Stirchley Morris dancers. Photo: Fruit & Nut Village.

Saturday:

🍎 There are several ‘Apple wassails’ happening in the West Midlands during the second half of this month. The ancient pre-Christian tradition is prominent in England’s cider-producing west: across Devon, Somerset, the Cotswolds, Herefordshire and Gloucestershire. The Apple wassail traditionally involves groups gathering to sing to the trees in orchards for a good harvest in the coming year. This Saturday, you can help serenade the apples at events in Stirchley (at the Birmingham Brewing Company) or at Lickey Hills Country Park. On Sunday, there is another wassail at Highbury Orchard Community. Expect musical performances, Morris dancing, and yes, cider.

🧱 This Dispatch writer once made a Lego skyscraper so tall and ornate that he got a prize at primary school. Do the small multicoloured bricks also prompt boundless nostalgia in you? Hit up the National Conference Centre in east Birmingham this Saturday for a ‘National Brick’ event. Collectors, builders, and punters will all descend on the conference centre to share their love of Lego. Doors at 10:00 am. Tickets from £8.01.

Sunday:

☪️ Having spent much time over the last year staring at the infinite ceilings of Islamic palaces and mosques in Spain, Morocco, and the Middle East: this event has a particular appeal for the Dispatch team’s second staff writer. Artist Safira Ali leads an ‘Islamic Geometry for Beginners’ workshop this Sunday at The Pen Museum. Learn how to draw a mathematical 6-fold pattern and take a piece of artwork home with you. Doors at noon. Tickets are £26.00. Art supplies provided.

🎥 A CBSO (City of Birmingham Symphony Orchestra) speciality, catch ‘Music at the Movies’ on Sunday night at Symphony Hall. Radio 3 presenter Petroc Trelawny shares his favourite film scores with the audience: from the Avengers franchise to Tolkien’s ‘Middle Earth.’ Ben Parry conducts. Doors at 7:00 pm. Standard tickets from £26. Concessions from £5.


If you are a millennial who grew up in the West Midlands, the chances are you will have spent some rainy afternoons in Birmingham Museum and Art Gallery. It might have been obvious, even as a child, that the neoclassical Grade II-listed building needed work. The grandiose red paint was flaking, the heating didn’t work and the curatorial programme was, to be generous, stale. I adored the place anyway. The worn out facilities didn’t dilute my enthusiasm for the museum’s vast collection of Pre-Raphaelite work (the largest in the world) or for its many treasures (the Romano-Egyptian mummy or the Congolese masks, amongst countless others).

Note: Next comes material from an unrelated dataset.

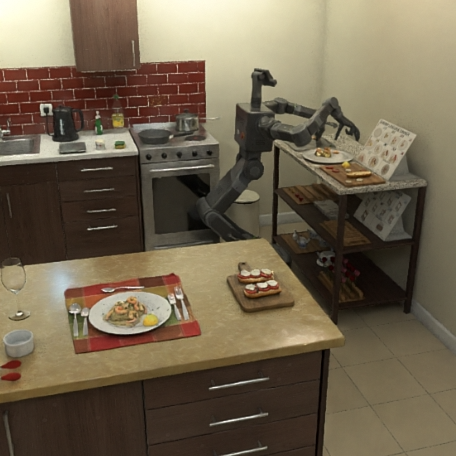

Despite this, and out of concern for its collection, I was relieved to learn in 2020 that the museum was finally closing to undergo a major renovation.

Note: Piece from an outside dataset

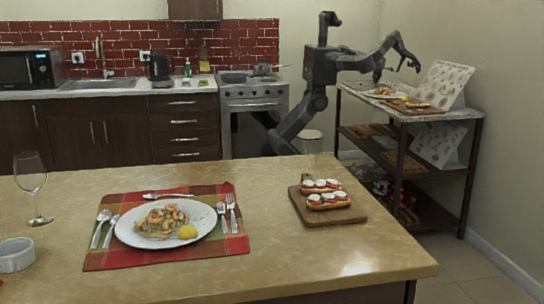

It was to be “the biggest investment in the building’s infrastructure since it was first built in 1885,” according to Sara Wajid, one of BMAG’s joint CEOs. “Visitors will feel the difference immediately,” she added.

The renovation was much needed: once a jewel in the city’s crown, the grand Grade-II building in the city centre was visibly tiring. In an interview, Wajid revealed the local authority had invested £15 million which would be spent on the renovation, in addition to £5 million from Arts Council England’s MEND fund, including overdue structural improvements to the building itself: the heating, electrics, lifts and roofing.

As of October 2024 the museum has re-opened, albeit partially. It doesn't seem unreasonable to have expected a sharpening of ideas and better curation. What I found was a space that felt committed to decline.

Photo: David Rowan/Birmingham Museums Trust.